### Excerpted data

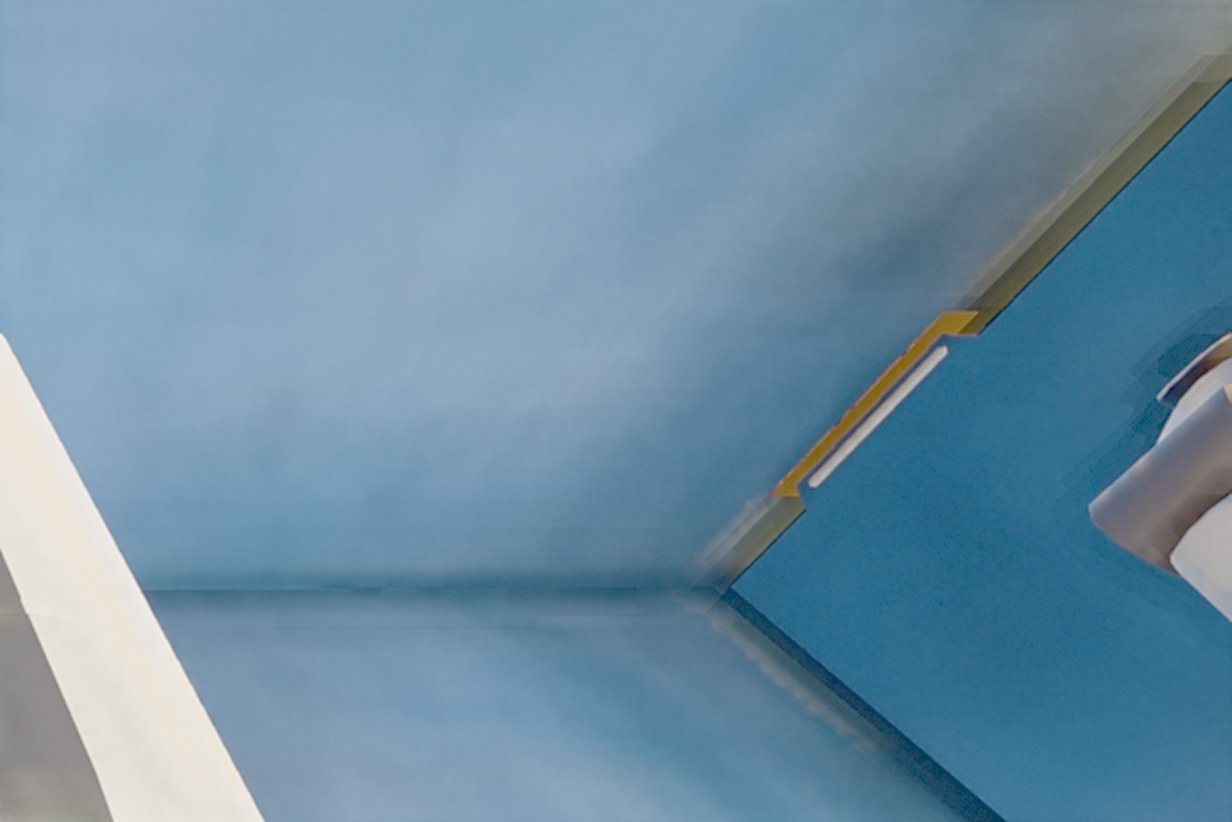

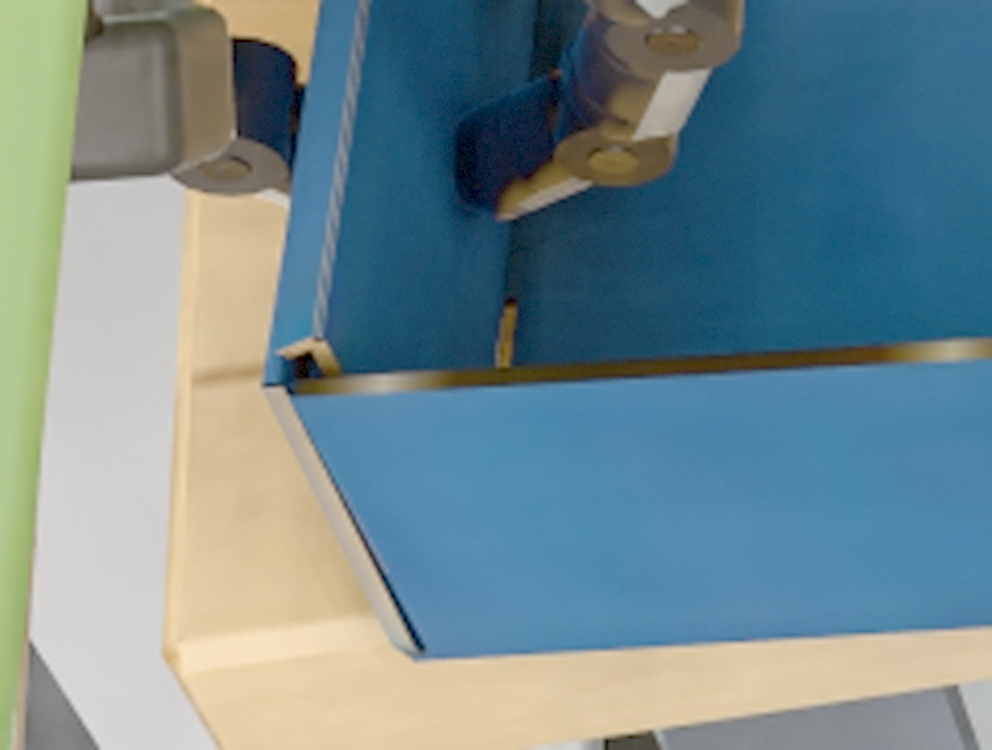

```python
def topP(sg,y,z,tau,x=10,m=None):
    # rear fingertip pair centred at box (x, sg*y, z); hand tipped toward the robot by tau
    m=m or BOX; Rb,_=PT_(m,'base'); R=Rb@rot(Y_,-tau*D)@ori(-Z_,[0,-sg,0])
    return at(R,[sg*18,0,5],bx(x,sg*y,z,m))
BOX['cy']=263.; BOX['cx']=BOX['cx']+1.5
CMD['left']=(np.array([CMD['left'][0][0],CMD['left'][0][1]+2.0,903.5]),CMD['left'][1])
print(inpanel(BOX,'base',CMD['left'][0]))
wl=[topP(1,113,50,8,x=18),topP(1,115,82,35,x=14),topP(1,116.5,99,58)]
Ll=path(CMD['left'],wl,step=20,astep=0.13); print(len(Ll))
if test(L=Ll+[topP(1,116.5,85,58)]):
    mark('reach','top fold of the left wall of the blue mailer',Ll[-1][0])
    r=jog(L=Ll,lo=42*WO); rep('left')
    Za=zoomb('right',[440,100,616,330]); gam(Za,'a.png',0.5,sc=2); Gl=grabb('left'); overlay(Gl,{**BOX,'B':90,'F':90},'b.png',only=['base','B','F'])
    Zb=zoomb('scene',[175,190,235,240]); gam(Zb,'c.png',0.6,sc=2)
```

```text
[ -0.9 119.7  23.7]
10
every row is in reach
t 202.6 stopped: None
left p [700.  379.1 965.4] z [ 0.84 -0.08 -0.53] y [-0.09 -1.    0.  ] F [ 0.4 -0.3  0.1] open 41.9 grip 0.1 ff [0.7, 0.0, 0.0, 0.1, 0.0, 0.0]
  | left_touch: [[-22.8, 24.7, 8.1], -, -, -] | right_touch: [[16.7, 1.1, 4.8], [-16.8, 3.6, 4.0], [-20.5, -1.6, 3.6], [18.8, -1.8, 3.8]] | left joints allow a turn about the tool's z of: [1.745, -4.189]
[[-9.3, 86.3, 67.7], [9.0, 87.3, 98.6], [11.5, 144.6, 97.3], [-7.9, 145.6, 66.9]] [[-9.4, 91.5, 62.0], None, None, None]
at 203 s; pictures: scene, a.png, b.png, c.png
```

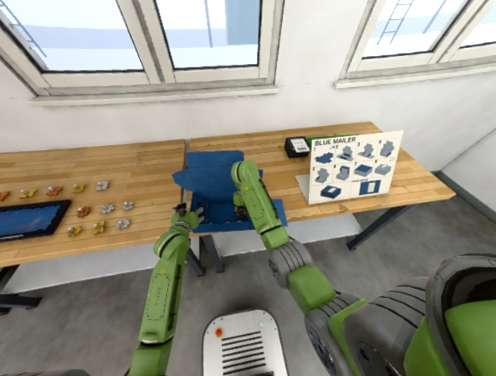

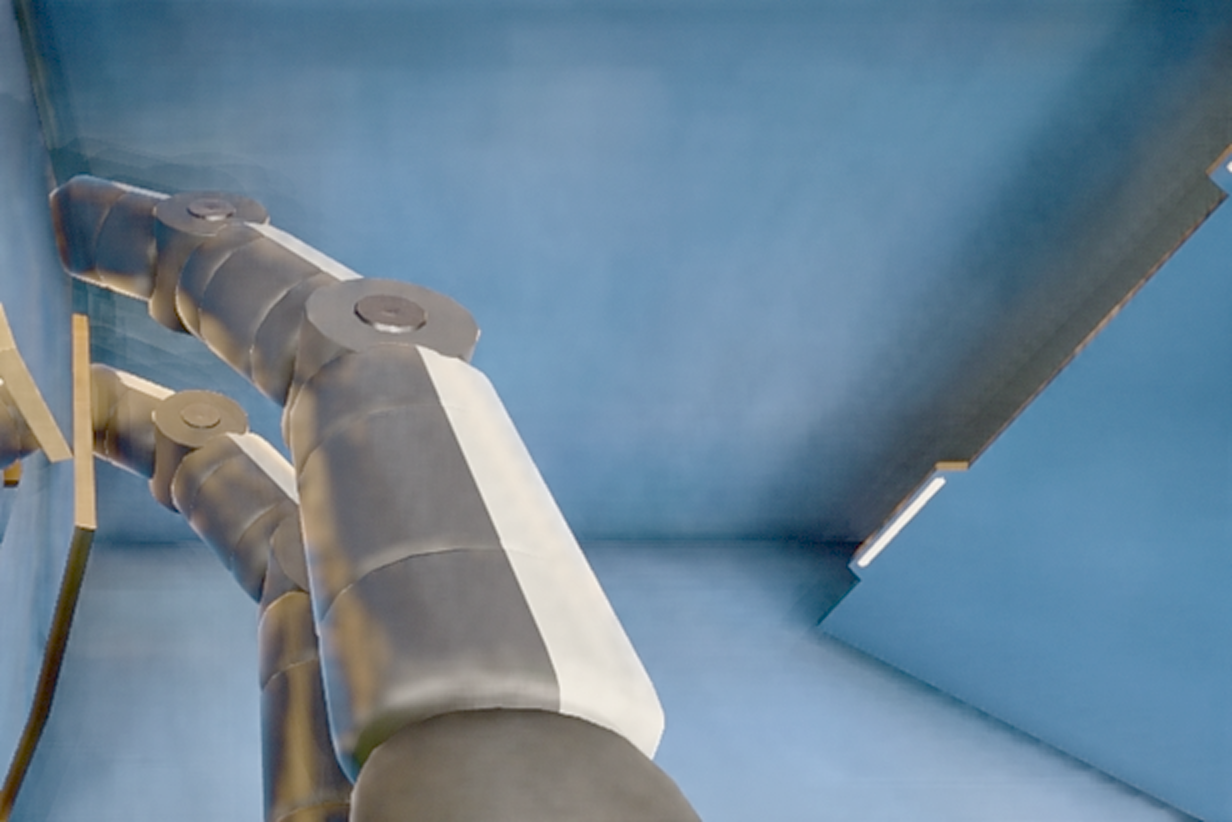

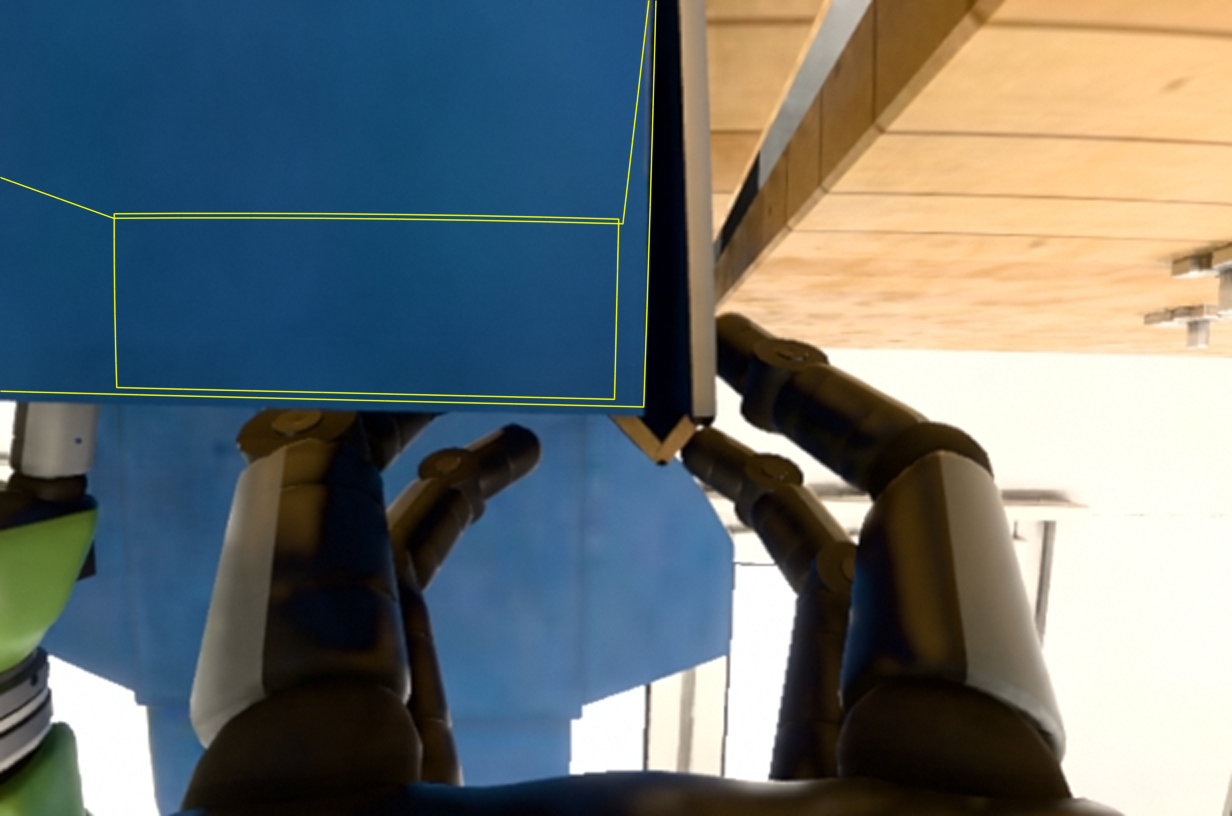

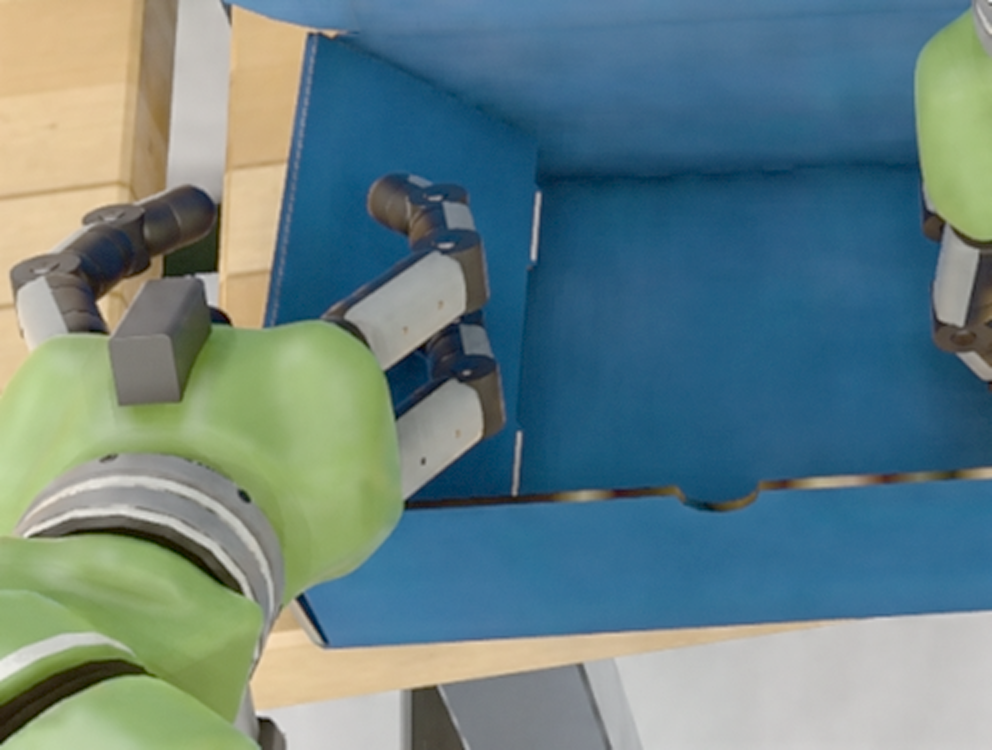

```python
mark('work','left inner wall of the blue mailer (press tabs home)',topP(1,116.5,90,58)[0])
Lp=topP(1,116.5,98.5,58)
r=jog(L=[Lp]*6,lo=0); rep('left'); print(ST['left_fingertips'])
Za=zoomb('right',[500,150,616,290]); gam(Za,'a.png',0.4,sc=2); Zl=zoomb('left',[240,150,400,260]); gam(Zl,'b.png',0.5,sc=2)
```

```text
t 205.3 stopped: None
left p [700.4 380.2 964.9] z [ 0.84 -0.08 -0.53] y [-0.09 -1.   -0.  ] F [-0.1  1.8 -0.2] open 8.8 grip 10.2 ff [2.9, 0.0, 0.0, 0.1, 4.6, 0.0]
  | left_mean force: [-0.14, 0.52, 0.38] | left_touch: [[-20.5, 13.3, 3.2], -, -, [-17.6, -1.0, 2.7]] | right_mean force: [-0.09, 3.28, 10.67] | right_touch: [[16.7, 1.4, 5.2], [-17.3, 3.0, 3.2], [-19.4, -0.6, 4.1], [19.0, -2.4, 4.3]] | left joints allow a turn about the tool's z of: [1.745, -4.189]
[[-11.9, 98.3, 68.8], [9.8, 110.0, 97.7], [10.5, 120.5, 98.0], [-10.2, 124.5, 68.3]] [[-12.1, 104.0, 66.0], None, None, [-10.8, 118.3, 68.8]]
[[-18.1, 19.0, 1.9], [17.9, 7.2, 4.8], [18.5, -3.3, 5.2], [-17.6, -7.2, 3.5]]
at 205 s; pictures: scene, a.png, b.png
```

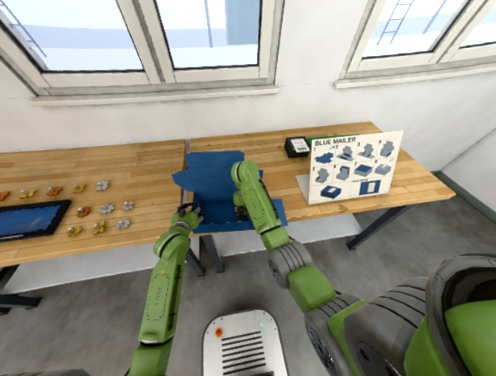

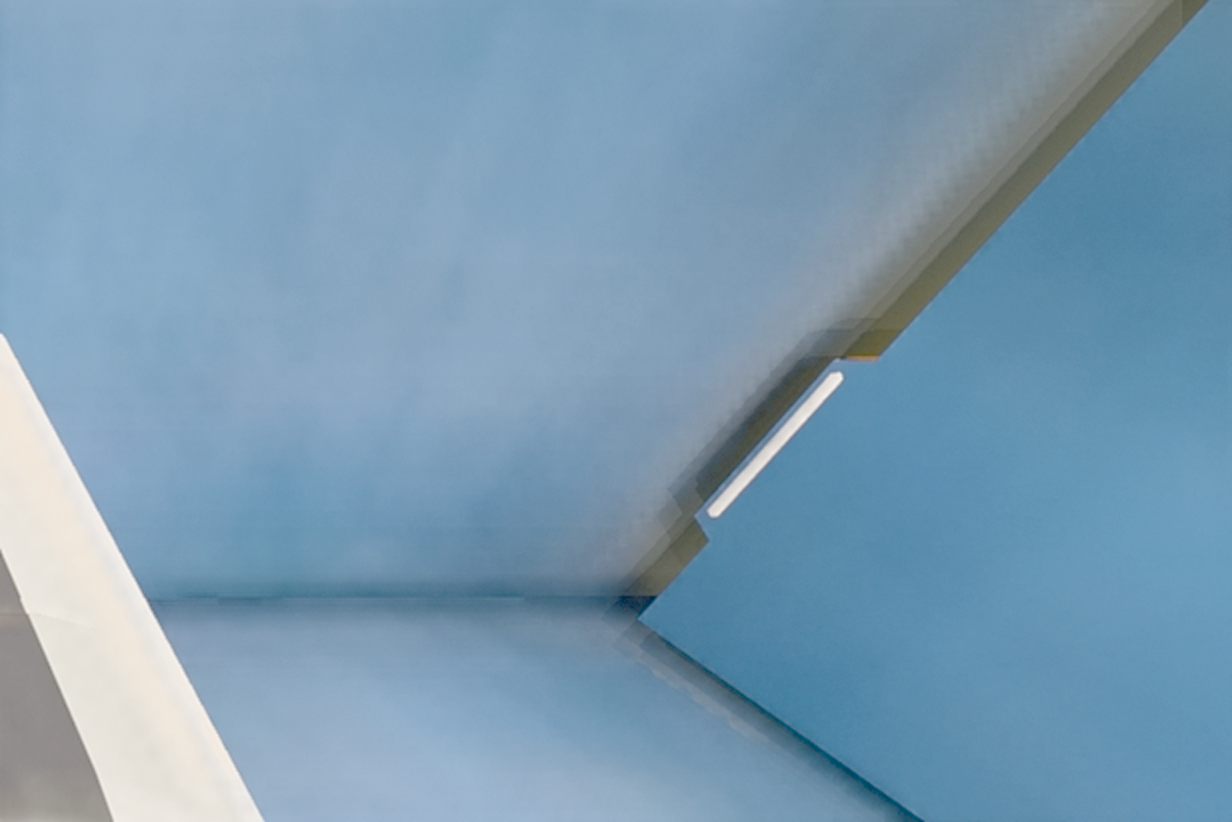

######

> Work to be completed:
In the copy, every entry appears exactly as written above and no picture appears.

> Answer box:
```python
def topP(sg,y,z,tau,x=10,m=None):
    # rear fingertip pair centred at box (x, sg*y, z); hand tipped toward the robot by tau
    m=m or BOX; Rb,_=PT_(m,'base'); R=Rb@rot(Y_,-tau*D)@ori(-Z_,[0,-sg,0])
    return at(R,[sg*18,0,5],bx(x,sg*y,z,m))
BOX['cy']=263.; BOX['cx']=BOX['cx']+1.5
CMD['left']=(np.array([CMD['left'][0][0],CMD['left'][0][1]+2.0,903.5]),CMD['left'][1])
print(inpanel(BOX,'base',CMD['left'][0]))
wl=[topP(1,113,50,8,x=18),topP(1,115,82,35,x=14),topP(1,116.5,99,58)]
Ll=path(CMD['left'],wl,step=20,astep=0.13); print(len(Ll))
if test(L=Ll+[topP(1,116.5,85,58)]):
    mark('reach','top fold of the left wall of the blue mailer',Ll[-1][0])
    r=jog(L=Ll,lo=42*WO); rep('left')
    Za=zoomb('right',[440,100,616,330]); gam(Za,'a.png',0.5,sc=2); Gl=grabb('left'); overlay(Gl,{**BOX,'B':90,'F':90},'b.png',only=['base','B','F'])
    Zb=zoomb('scene',[175,190,235,240]); gam(Zb,'c.png',0.6,sc=2)
```

```text
[ -0.9 119.7  23.7]
10
every row is in reach
t 202.6 stopped: None
left p [700.  379.1 965.4] z [ 0.84 -0.08 -0.53] y [-0.09 -1.    0.  ] F [ 0.4 -0.3  0.1] open 41.9 grip 0.1 ff [0.7, 0.0, 0.0, 0.1, 0.0, 0.0]
  | left_touch: [[-22.8, 24.7, 8.1], -, -, -] | right_touch: [[16.7, 1.1, 4.8], [-16.8, 3.6, 4.0], [-20.5, -1.6, 3.6], [18.8, -1.8, 3.8]] | left joints allow a turn about the tool's z of: [1.745, -4.189]
[[-9.3, 86.3, 67.7], [9.0, 87.3, 98.6], [11.5, 144.6, 97.3], [-7.9, 145.6, 66.9]] [[-9.4, 91.5, 62.0], None, None, None]
at 203 s; pictures: scene, a.png, b.png, c.png
```





```python
mark('work','left inner wall of the blue mailer (press tabs home)',topP(1,116.5,90,58)[0])
Lp=topP(1,116.5,98.5,58)
r=jog(L=[Lp]*6,lo=0); rep('left'); print(ST['left_fingertips'])
Za=zoomb('right',[500,150,616,290]); gam(Za,'a.png',0.4,sc=2); Zl=zoomb('left',[240,150,400,260]); gam(Zl,'b.png',0.5,sc=2)
```

```text
t 205.3 stopped: None
left p [700.4 380.2 964.9] z [ 0.84 -0.08 -0.53] y [-0.09 -1.   -0.  ] F [-0.1  1.8 -0.2] open 8.8 grip 10.2 ff [2.9, 0.0, 0.0, 0.1, 4.6, 0.0]
  | left_mean force: [-0.14, 0.52, 0.38] | left_touch: [[-20.5, 13.3, 3.2], -, -, [-17.6, -1.0, 2.7]] | right_mean force: [-0.09, 3.28, 10.67] | right_touch: [[16.7, 1.4, 5.2], [-17.3, 3.0, 3.2], [-19.4, -0.6, 4.1], [19.0, -2.4, 4.3]] | left joints allow a turn about the tool's z of: [1.745, -4.189]
[[-11.9, 98.3, 68.8], [9.8, 110.0, 97.7], [10.5, 120.5, 98.0], [-10.2, 124.5, 68.3]] [[-12.1, 104.0, 66.0], None, None, [-10.8, 118.3, 68.8]]
[[-18.1, 19.0, 1.9], [17.9, 7.2, 4.8], [18.5, -3.3, 5.2], [-17.6, -7.2, 3.5]]
at 205 s; pictures: scene, a.png, b.png
```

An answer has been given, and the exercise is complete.